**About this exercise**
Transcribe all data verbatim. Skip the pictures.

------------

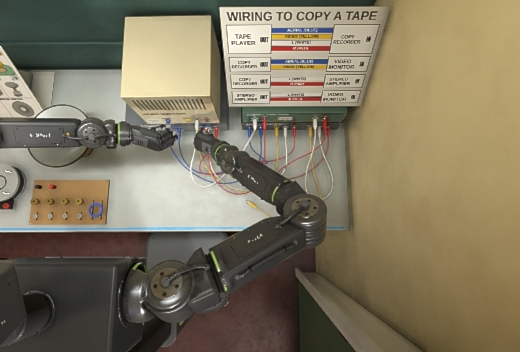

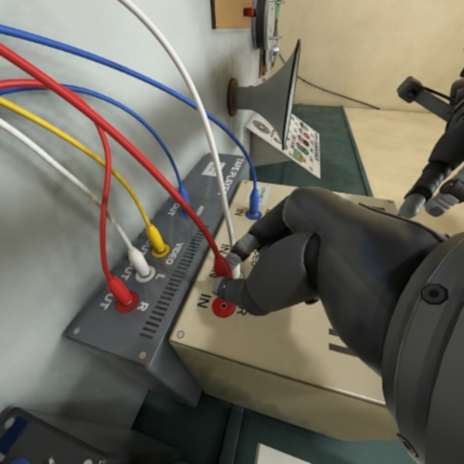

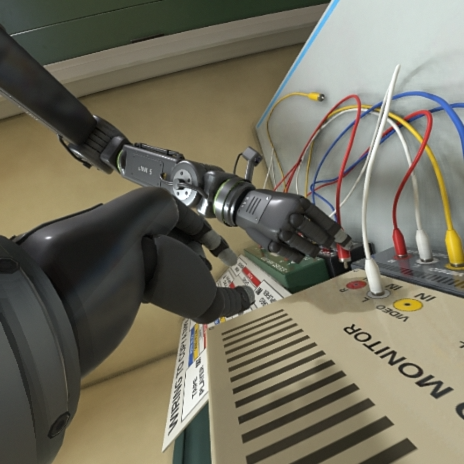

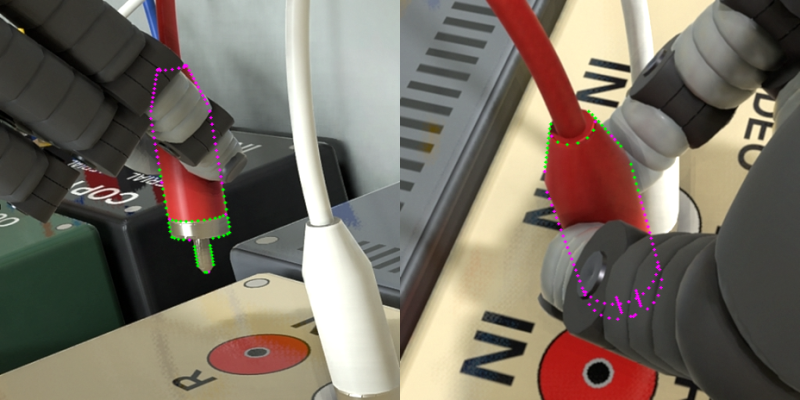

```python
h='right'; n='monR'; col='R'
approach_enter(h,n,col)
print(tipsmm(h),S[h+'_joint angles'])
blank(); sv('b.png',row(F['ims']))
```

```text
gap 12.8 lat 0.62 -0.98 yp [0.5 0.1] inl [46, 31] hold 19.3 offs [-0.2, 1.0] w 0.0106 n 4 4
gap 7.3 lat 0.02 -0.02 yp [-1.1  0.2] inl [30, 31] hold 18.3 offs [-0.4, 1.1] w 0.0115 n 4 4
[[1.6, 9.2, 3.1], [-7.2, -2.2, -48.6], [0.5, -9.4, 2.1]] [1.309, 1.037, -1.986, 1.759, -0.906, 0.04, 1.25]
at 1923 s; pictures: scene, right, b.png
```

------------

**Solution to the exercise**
```python
h='right'; n='monR'; col='R'
approach_enter(h,n,col)
print(tipsmm(h),S[h+'_joint angles'])
blank(); sv('b.png',row(F['ims']))
```

```text
gap 12.8 lat 0.62 -0.98 yp [0.5 0.1] inl [46, 31] hold 19.3 offs [-0.2, 1.0] w 0.0106 n 4 4
gap 7.3 lat 0.02 -0.02 yp [-1.1  0.2] inl [30, 31] hold 18.3 offs [-0.4, 1.1] w 0.0115 n 4 4
[[1.6, 9.2, 3.1], [-7.2, -2.2, -48.6], [0.5, -9.4, 2.1]] [1.309, 1.037, -1.986, 1.759, -0.906, 0.04, 1.25]
at 1923 s; pictures: scene, right, b.png
```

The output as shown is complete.